In dem Schreiben erklärte Lula, dass digitale Plattformen die Art und Weise, wie Menschen kommunizieren, miteinander in Beziehung treten und Produkte und Dienstleistungen konsumieren, verändert haben. Für den Präsidenten hat das Internet „außergewöhnliche Ergebnisse“ für die Weltwirtschaft und die Gesellschaften gebracht, indem es zur Förderung und Verbreitung von Wissen, zur Erleichterung des Handels, zur Steigerung der Produktivität und zur Ausweitung des Angebots an Dienstleistungen und der Verbreitung von Informationen beigetragen hat. Andererseits habe das digitale Umfeld zu einer Konzentration von Markt und Macht in den Händen einiger weniger Unternehmen und Länder geführt, so der Präsident. „Sie hat auch Risiken für die Demokratie mit sich gebracht. Risiken für das zivilisierte Zusammenleben der Menschen. Risiken für die öffentliche Gesundheit. Die Verbreitung von Fehlinformationen während der Pandemie hat zu Tausenden von Todesfällen beigetragen. Hassreden fordern jeden Tag Opfer. Und die am meisten Betroffenen sind die schwächsten Teile unserer Gesellschaft“, heißt es in dem Schreiben.
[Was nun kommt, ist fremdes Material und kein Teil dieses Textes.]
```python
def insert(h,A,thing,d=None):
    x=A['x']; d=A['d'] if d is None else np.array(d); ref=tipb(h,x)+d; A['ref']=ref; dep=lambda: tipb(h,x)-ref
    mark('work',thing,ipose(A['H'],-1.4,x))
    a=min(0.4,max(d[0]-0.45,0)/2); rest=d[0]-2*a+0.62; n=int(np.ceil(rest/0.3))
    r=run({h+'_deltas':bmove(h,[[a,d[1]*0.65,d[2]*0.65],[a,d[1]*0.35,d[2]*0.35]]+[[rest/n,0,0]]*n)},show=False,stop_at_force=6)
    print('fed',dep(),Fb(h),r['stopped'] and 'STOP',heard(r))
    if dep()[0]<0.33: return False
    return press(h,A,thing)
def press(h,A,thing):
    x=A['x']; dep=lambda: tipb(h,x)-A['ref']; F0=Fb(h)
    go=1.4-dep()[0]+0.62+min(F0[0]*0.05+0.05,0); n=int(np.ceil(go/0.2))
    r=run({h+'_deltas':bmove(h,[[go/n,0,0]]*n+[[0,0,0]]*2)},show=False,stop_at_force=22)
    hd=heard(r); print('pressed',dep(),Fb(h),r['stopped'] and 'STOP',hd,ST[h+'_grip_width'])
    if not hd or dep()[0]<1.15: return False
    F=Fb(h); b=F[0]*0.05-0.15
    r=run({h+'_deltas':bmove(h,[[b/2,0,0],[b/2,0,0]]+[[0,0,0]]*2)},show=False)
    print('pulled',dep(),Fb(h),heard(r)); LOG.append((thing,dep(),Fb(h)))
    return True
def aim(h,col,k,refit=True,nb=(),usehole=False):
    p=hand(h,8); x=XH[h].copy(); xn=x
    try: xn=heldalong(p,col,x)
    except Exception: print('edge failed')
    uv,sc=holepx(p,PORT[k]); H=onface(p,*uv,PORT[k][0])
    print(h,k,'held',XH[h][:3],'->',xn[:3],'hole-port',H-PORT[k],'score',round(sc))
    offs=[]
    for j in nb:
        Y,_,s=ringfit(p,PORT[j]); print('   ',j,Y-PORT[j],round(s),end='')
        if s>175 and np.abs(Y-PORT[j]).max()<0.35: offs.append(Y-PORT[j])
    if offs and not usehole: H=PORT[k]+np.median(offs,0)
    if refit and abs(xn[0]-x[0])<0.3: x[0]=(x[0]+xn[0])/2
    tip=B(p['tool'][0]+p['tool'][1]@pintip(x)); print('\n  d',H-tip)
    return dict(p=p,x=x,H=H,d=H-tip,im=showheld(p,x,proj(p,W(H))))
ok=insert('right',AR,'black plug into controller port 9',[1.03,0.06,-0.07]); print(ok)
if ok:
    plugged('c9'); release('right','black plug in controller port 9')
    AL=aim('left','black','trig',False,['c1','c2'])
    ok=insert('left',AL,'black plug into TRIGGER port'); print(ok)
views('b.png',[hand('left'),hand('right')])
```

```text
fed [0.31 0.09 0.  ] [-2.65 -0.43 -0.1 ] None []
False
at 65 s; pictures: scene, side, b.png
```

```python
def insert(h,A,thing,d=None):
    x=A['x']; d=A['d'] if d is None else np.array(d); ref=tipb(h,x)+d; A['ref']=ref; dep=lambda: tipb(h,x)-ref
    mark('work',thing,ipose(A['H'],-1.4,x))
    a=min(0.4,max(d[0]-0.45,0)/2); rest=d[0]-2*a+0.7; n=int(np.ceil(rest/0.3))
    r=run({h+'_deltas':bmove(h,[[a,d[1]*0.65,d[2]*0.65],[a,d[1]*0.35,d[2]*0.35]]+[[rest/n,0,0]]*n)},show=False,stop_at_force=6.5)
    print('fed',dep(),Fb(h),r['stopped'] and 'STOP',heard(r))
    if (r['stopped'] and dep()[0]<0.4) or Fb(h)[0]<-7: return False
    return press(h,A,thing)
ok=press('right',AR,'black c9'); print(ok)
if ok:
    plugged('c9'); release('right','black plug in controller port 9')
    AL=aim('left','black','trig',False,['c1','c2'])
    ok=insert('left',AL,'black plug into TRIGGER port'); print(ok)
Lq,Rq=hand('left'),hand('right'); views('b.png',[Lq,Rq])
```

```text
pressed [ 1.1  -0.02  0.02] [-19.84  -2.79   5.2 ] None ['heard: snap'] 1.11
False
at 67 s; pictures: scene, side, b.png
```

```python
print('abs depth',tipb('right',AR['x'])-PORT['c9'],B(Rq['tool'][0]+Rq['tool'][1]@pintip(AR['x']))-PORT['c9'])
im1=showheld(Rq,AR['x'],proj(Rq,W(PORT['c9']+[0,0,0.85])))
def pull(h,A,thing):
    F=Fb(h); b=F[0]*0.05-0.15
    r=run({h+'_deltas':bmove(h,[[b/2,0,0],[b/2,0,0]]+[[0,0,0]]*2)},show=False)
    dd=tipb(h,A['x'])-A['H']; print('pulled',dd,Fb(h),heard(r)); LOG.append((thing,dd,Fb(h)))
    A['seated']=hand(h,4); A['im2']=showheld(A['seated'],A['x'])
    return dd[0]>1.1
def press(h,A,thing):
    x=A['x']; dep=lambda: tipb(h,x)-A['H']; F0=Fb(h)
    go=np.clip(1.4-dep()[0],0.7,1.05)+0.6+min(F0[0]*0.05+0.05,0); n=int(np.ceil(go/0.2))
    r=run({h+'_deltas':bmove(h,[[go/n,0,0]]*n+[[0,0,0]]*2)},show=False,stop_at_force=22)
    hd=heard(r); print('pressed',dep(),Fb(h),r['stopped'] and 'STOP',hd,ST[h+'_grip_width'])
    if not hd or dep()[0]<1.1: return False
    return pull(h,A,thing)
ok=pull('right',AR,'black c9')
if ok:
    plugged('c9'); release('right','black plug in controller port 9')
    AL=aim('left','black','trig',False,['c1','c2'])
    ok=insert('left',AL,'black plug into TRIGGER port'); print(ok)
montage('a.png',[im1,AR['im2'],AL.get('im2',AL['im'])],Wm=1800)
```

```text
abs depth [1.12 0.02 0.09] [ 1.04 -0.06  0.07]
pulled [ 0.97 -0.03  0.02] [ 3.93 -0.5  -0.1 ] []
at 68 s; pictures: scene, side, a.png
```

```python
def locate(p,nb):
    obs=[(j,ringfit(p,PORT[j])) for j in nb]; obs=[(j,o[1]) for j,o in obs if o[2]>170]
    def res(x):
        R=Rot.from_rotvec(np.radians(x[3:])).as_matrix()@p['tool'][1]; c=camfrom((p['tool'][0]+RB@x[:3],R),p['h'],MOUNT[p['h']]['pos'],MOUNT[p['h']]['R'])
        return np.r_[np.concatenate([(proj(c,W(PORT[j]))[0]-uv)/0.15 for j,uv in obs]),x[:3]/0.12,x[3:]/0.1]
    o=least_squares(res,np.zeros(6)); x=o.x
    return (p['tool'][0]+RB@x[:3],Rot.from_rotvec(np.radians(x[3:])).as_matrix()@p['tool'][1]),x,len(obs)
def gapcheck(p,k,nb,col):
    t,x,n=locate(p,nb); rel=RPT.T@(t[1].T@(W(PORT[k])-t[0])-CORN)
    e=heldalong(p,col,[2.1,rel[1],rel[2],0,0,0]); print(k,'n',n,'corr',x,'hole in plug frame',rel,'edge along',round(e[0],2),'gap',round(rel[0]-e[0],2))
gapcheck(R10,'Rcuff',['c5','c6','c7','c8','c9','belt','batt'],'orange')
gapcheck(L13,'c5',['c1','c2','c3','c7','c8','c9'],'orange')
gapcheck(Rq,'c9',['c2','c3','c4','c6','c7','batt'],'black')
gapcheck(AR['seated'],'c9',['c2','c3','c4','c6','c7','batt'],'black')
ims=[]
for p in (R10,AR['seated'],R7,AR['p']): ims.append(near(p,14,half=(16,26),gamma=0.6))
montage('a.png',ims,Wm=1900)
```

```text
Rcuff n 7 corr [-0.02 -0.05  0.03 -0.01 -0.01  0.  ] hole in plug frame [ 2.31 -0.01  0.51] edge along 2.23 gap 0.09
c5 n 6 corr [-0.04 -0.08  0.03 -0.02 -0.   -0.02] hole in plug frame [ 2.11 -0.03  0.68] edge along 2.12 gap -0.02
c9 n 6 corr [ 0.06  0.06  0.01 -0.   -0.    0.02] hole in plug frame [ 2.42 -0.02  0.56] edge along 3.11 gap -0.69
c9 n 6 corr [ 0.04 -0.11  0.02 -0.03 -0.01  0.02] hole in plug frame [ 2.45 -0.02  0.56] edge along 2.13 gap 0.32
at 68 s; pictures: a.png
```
Demokratisierung des Internets

Präsident Lula betonte auch die Notwendigkeit, die „digitale Kluft“ zu verringern und die Autonomie der Entwicklungsländer in diesem Bereich zu fördern. Nach Ansicht des Präsidenten sind die Vorteile, die sich aus der Entwicklung des Internets und der digitalen Plattformen ergeben, unverhältnismäßig stark auf Menschen mit unterschiedlichem Einkommen verteilt, was die soziale Ungleichheit vergrößert. „Wir müssen den Internetzugang für alle garantieren und die Bildung und die notwendigen Fähigkeiten für eine aktive und bewusste Einbindung unserer Bürger in die digitale Welt fördern. Die Entwicklungsländer müssen in der Lage sein, in der modernen Datenwirtschaft souverän zu handeln, als Akteure und nicht nur als Datenexporteure oder passive Konsumenten von Inhalten“, schrieb der Präsident. Für Maria Mello vom Alana-Institut ist die Regulierung ein Schritt in Richtung Demokratisierung, der jedoch nicht ohne tiefgreifende Maßnahmen in Bezug auf Zugang, Konnektivität, Alphabetisierung und Bildung als Ganzes umgesetzt werden kann. Maria Mello zufolge muss auch das Geschäftsmodell der digitalen Plattformen diskutiert werden, das die Verbreitung schädlicher Inhalte fördert, da es mehr Engagement und damit mehr Profit für die Unternehmen generiert“. „Demokratisierung bedeutet in diesem Sinne auch, die Macht dieser Unternehmen zu schmälern und ein Szenario mit mehr Wettbewerb zu ermöglichen. Aber diese Schritte müssen gleichzeitig und in einer sektorübergreifenden Perspektive unternommen werden, d.h. unter Einbeziehung aller Bereiche der Gesellschaft“.